И не оборачиваясь, направилась к выходу. Навстречу мне попалась довольная улыбающаяся Катенька с какой-то коробочкой в руках.
— Маша, ты ку…
Я ее недослушала. Пролетела мимо, не желая с ней разговаривать. Ни с ней, ни с кем-нибудь еще.
Глава 18. Дело об откровениях
Ярослав Данилов
Корпоратив был в самом разгаре. Коллеги нацепили подходящие случаю праздничные атрибуты и во всю веселились. Сам Данилов сидел за вип-столиком в лаунже в компании голодной как волчица Свидерской и Сеньки Батрухина. Он уже сказал положенную речь и с чистым сердцем мог передохнуть. Алексеев и Дроздов — возрастные замы, доставшиеся ему, можно сказать, от отца в наследство, не захотели принимать участие в этом «мракобесии» и уехали домой пораньше. А вот Свидерская осталась, между делом закинув одну интересную идейку, и теперь она с удовольствием поглощала пищу, слушая обсуждение.
Сеня выражал большие сомнения, а вот сам Данилов видел перспективы. Только сейчас ему совершенно не хотелось думать о делах. Днем самоконтроля хватало, чтобы забыть трепещущее в руках тело, тихие сдавленные вздохи удовольствия, бархатистую кожу, горячее влажное лоно…
Сейчас Ярослав рыскал взглядом по залу в поисках соблазнительной фигурки уборщицы. Гадал, в чем она будет и почему не пришла в ресторан вместе с остальными. И придумывал причину вернуться в первый зал, ему все время казалось, что они просто разминулись. Но приходилось сидеть здесь и делать вид, что важнее прибылей компании в его жизни ничего нет.
Мария Боец. Данилов не мог понять причину, по которой так зациклился на этой девчонке. Отчего мысль о сексе с ней приняла прямо-таки навязчивую форму. Отчего стоило подумать о ней, как член наливался неконтролируемой тяжестью, как у пацана в пубертатном периоде. Сегодня утром он даже нарушил собственное правило — никаких шуры-муры на рабочем месте. Жестко нарушил. Целенаправленно. Он бы пошел до конца, но девчонка воспротивилась, хотя ее трясло от желания. Она не ломалась и не набивала себе цену, не требовала чего-то взамен. Даже смогла пошутить на тему свадьбы, когда он заговорил о предложении для нее.
Это был самый щекотливый момент в их отношениях. Чего он жаждал больше, заполучить ее в собственную постель или уговорить родить ему ребенка?
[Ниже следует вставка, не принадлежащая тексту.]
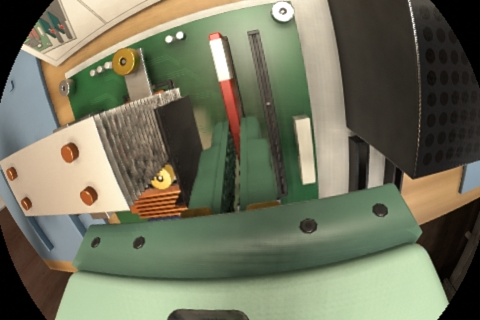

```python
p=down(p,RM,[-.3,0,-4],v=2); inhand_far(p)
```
Во втором варианте была еще одна сложность. Насколько ему известно, у Маши нет детей. Значит суррогатная мать из нее не выйдет. Спорить с законом Данилов не хотел.
В этот миг в лаунж вошли две девушки, о чем-то недолго поговорили, одна вышла, а вторая — в черной полумаске осталась, растерянно озираясь по сторонам. Внезапно в голову Данилову пришла идея. Она показалась настолько удачной, что он даже издал звук, похожий на приглушенный победный вопль. Батрухин осекся недоговорив.